I use Apple Notes a lot because:

  • I write.  I write for this newsletter, I write my book notes, and I write a lot of personal and business communications.  Writing is one of my most common daily tasks — and something I’d like to be more of my daily tech use, not less.
  • I don’t need a lot of formatting goo; in fact, I want minimal formatting.  A bunch of formatting tools distracts from the hard work of communicating.  I have wasted much time in my life dorking around with field codes and styles and all kinds of format goo, none of which has had any lasting value.
  • I use Notes as a drafting tool for all writing — email, long messages, posts, everything.  Having a drafting space completely separate from communications apps is absolutely necessary.  Some of the most embarrassing moments in my professional life have been when I have sent a message too soon or included unintentional content. 
  • Of course, Notes seamlessly syncs between my phone, tablets, and laptops.  Vital, my writing is spread across all these platforms.

I am not unique; many people love Apple Notes.   And there are other equivalent and popular solutions if you want to include Android or Windows in the mix.

But I have been, at times, frustrated with the limits of Notes.  I’ve envied things like Notion, Obsidian, Roam, and Logseq.  One thing I love is their Markdown support.  While I don’t want a ton of formatting, I do use headers, some emphasis occasionally, maybe a table, and I am comfortable with Markdown.

Enter ProNotes, an excellent add-on to Notes.  Adds Markdown tag support, slash commands and easy Markdown export.  Expands on the linking capabilities of Notes with backnotes.  Has templates which are a nice expansion of slash commands.  And again, just so easy to install and has a very clean interface.  

Huge kudos to the folk(s) behind ProNotes.  You can tell that they are proud of their product and have really worked on crafting it.

Software with soul

ProNotes — and Apple Notes — are software with soul.  They have a clear view of what they want to be; they include all the features for that scenario and not a lot more; the features are thoughtfully presented, and you can tell that the people behind them care about the users.  

As I recall, my first conversation about software with soul was in the early 90s.  As part of the Windows 95 project, we had a team building a mail client to include Windows 95; it was named “Outlook Express.”  It had nothing to do with the Outlook code base; it was a completely separate product built by a small team.  I don’t remember everyone on it, but Sung Rhee and Brett Marl were two of the team members, great people to work with.  

Outlook Express was a very clean mail client.  Handled multiple SMTP/IMAP accounts, had a simple interface, was fast and lightweight, had some nice simple customization features, also supported NNTP news.  It was a delight to use because it was simple and quick.  In a conversation with the team and Brad Silverberg one day, I remember us talking about how Outlook Express had soul — it knew what it wanted to be, and it did that precisely and elegantly.

This was in stark contrast with Outlook, which had an extensive feature set, had eight ways to do everything, was a general-purpose file browser and app environment, and was slow.  It was an enterprise software approach to mail, the Swiss army knife approach; it had to compete with Lotus Notes at the time, a broad groupware product.  
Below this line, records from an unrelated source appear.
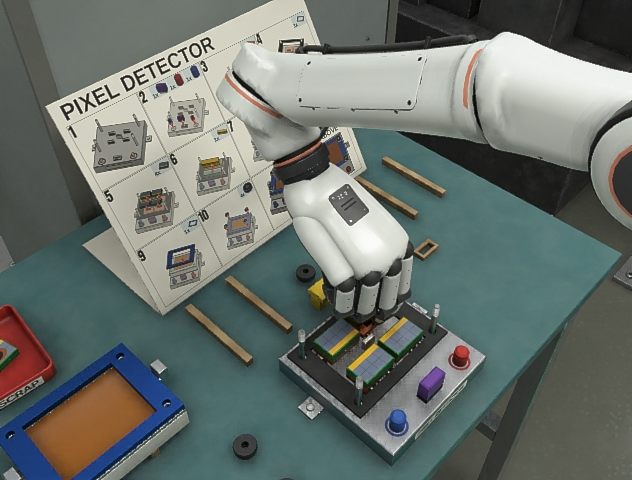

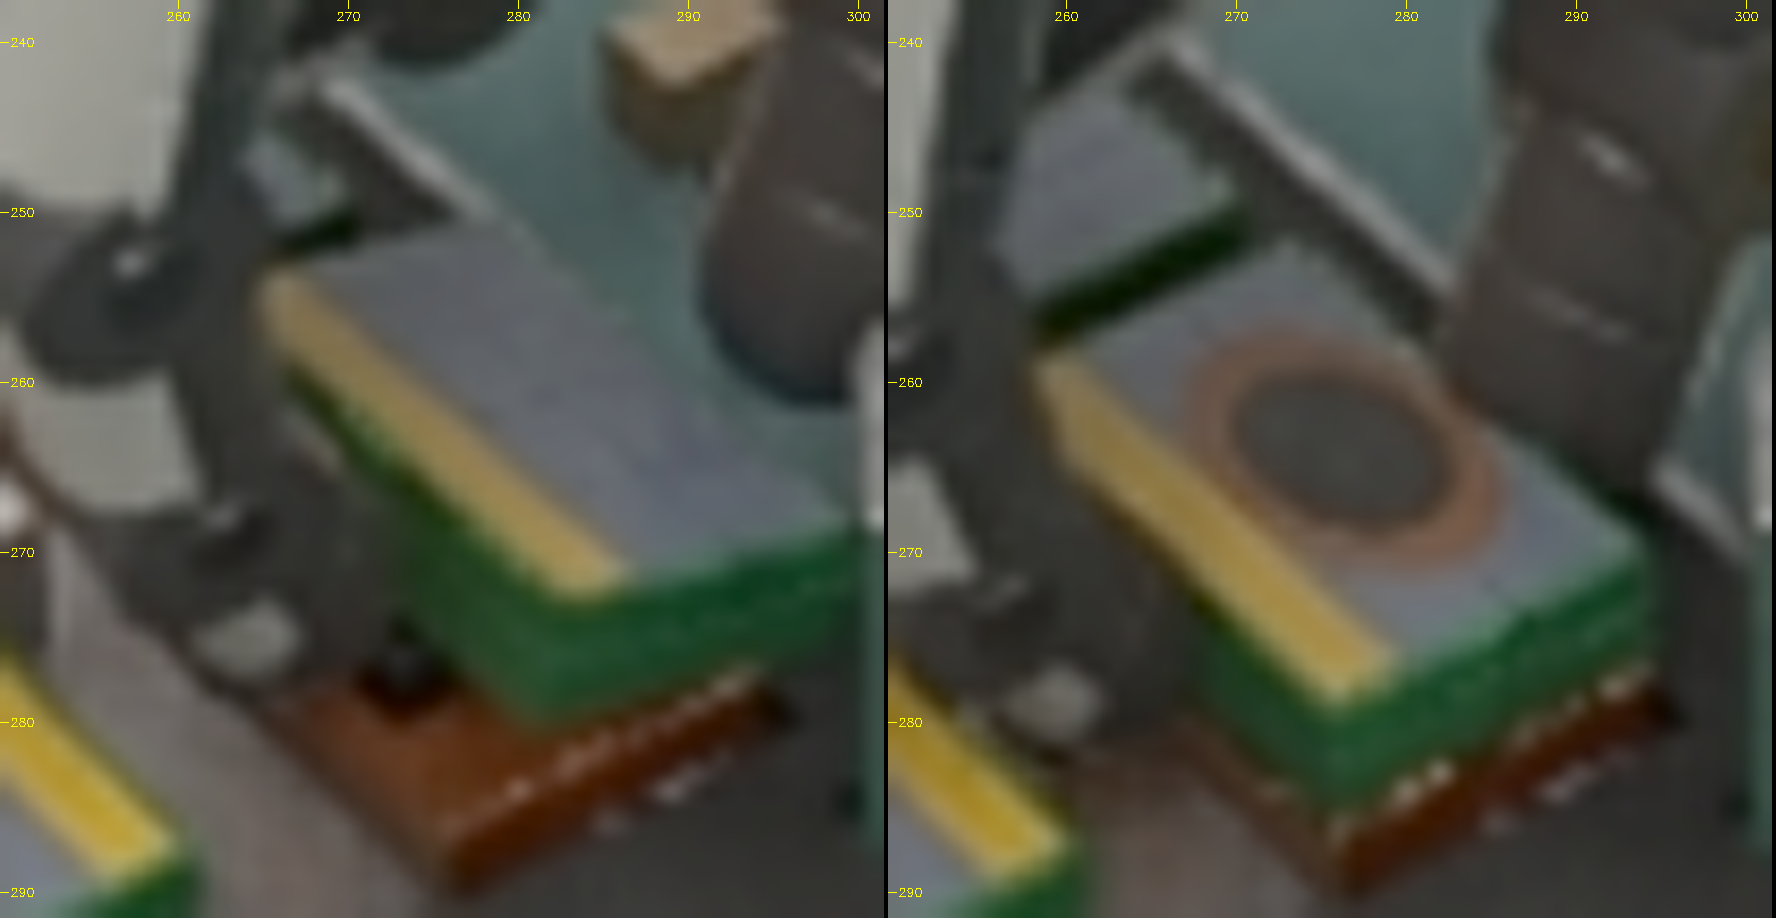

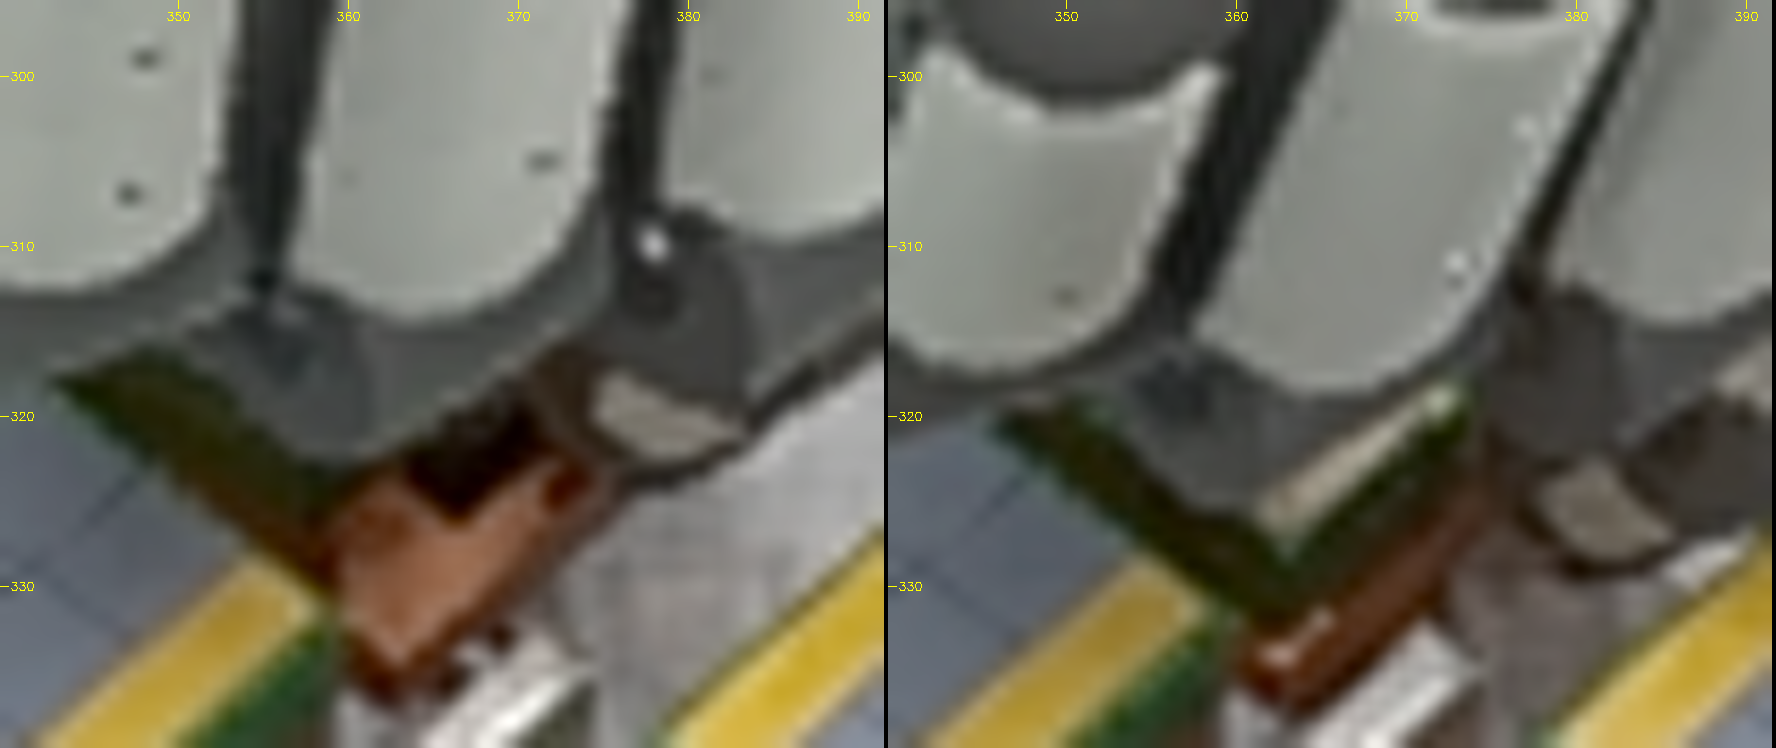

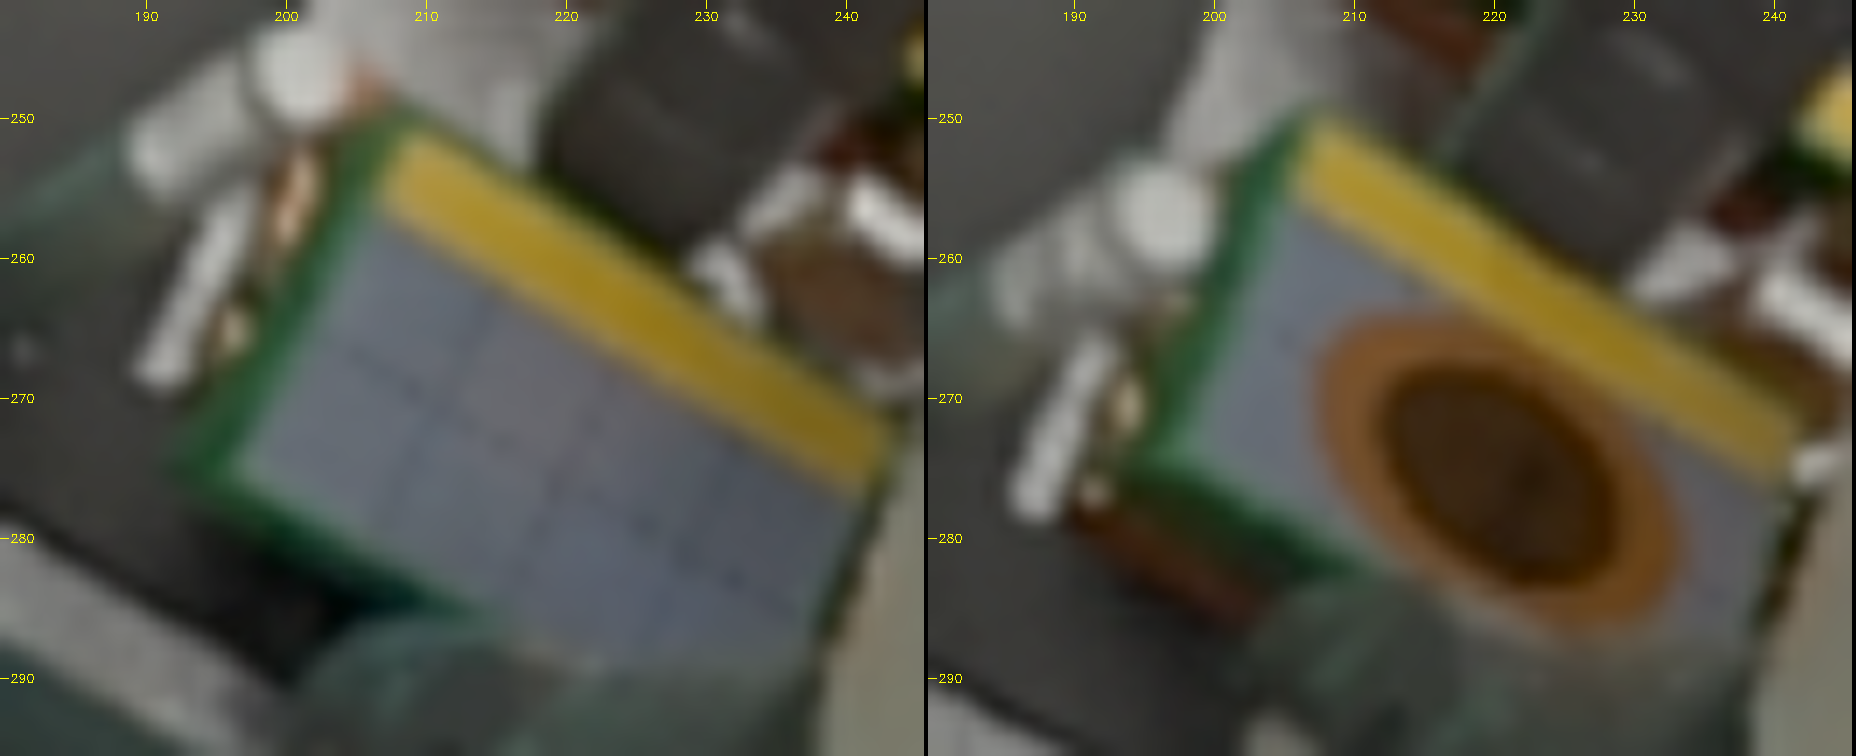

It is difficult for an enterprise-focused product with extensions and support for every possible enterprise feature to have soul.  Excel might be the only exception I know — clearly a ton of enterprise features, yet still an enthusiastic community of people who love the product.  

And back to the automaker innovation gap — it doesn’t take very long sitting in a Tesla or Rivian to feel the soul in the software — the tools are internally consistent, clean, and implemented with a clear purpose.  This is the gap that the legacy automakers have to close; they must find a way to commit fully to building software with soul.